In the new British version of Monopoly Here & Now, players type amounts into a palm-sized scanner and swipe their debit cards to seal the deal.
While the change may startle some Monopoly fans, the game has been revised several times before. Consumers can now buy Monopoly editions inspired by the Star Wars and Lord of the Rings movies, or even a version featuring SpongeBob SquarePants, an animated TV character.
An earlier version of Monopoly Here & Now was released last year in England and still included paper money, Weatherhead said.
But the game had been modernized in many other ways. Some addresses have changed and the game now includes Kensington Palace Gardens, near Buckingham Palace, and Notting Hill Gate, the setting of a 1999 movie starring Julia Roberts.

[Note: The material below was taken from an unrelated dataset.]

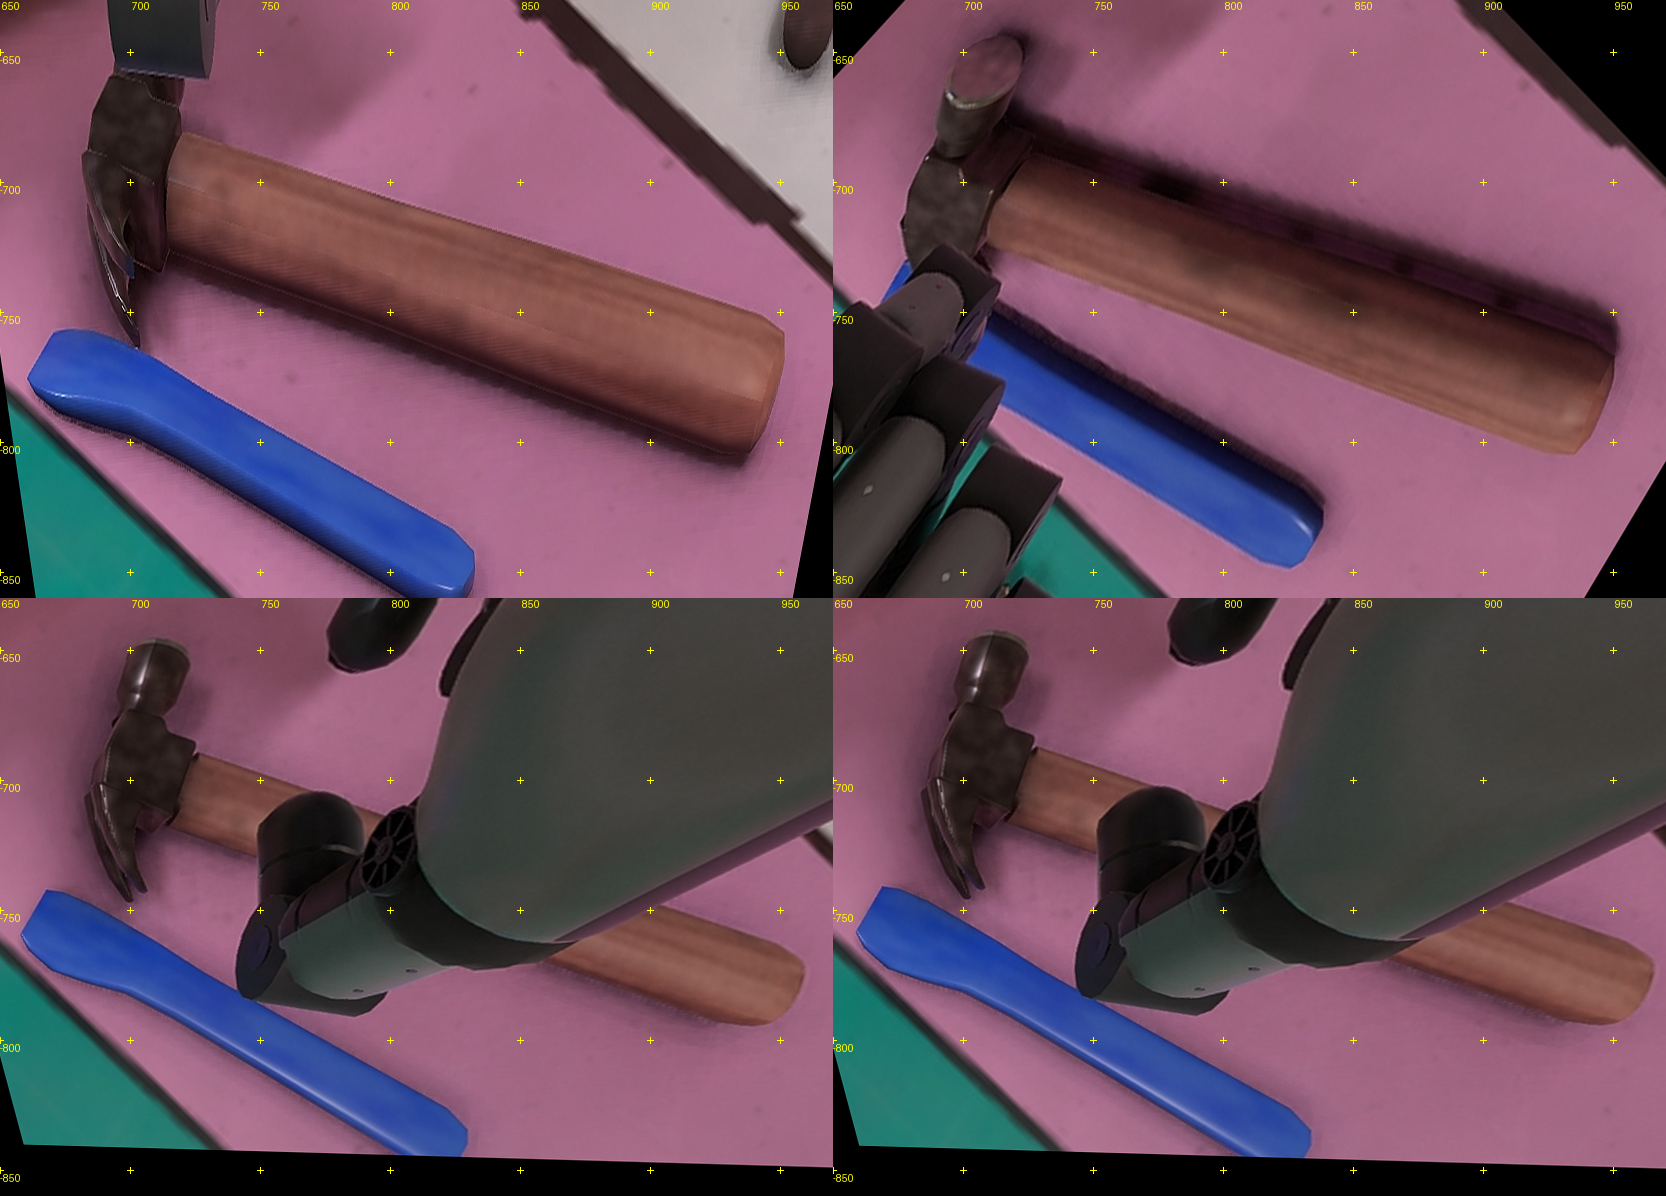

Cards that once rewarded players for winning a beauty contest now compensate them for winning a reality TV show. Completing a full circuit around the board is worth two million English pounds, not 200.
"Quite a nice bonus," Weatherhead said.
Hasbro no longer sells English retailers the paper-money versions of Monopoly Here & Now, but fans can still purchase the classic edition, which includes fake cash.
At least one Monopoly devotee seemed ambivalent about the potential changes.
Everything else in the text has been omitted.